The justification for going to Otakon 2021 — in what turned out to be the beginning of COVID delta season — was “it’s not like a lot of people are going to go to the trouble.” There weren’t any huge guests or major events, after all. It’s not like anyone from Japan could make it. If you were going to Otakon this year, you were going just to be at an anime convention, because you missed it that much. Surely the pull couldn’t be that big.

Anyway, a whole lot of other people all thought this. All of us were wrong. We each underestimated how badly other people had missed this event. It wasn’t just us. Not by a long shot.

This is the moment I stepped out into the con floor on Friday. It was already apparent that there was a big crowd, but this is where I realized everybody was going to crowd into the same spots like usual.

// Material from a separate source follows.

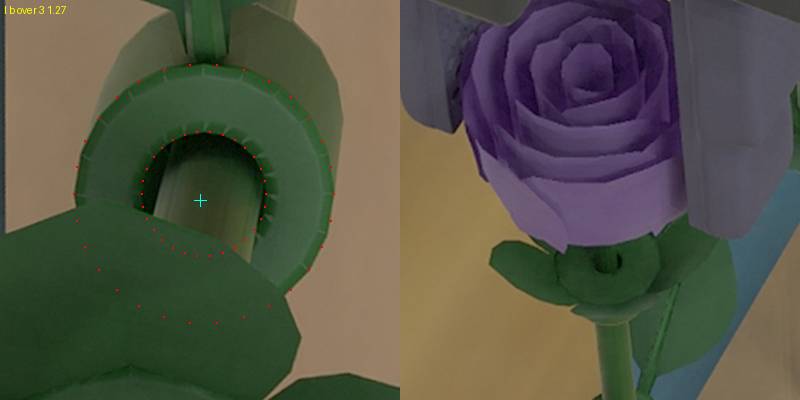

Otakon 2021 looked like any other Otakon, just with everybody wearing masks. (I spotted just four or five unmasked people all weekend.) The convention reported that 25,543 people came by.

After a year and a half, with no visible end in sight to the pandemic — indeed, with so many fools actively working to extend it indefinitely — going to Otakon didn’t feel like a crazy idea anymore. I felt more like I was taking a risk to help keep myself sane.

This is actually the hotel; I don’t have a lot of shots of the con center. It’s a really comfy hotel and very much worth the price.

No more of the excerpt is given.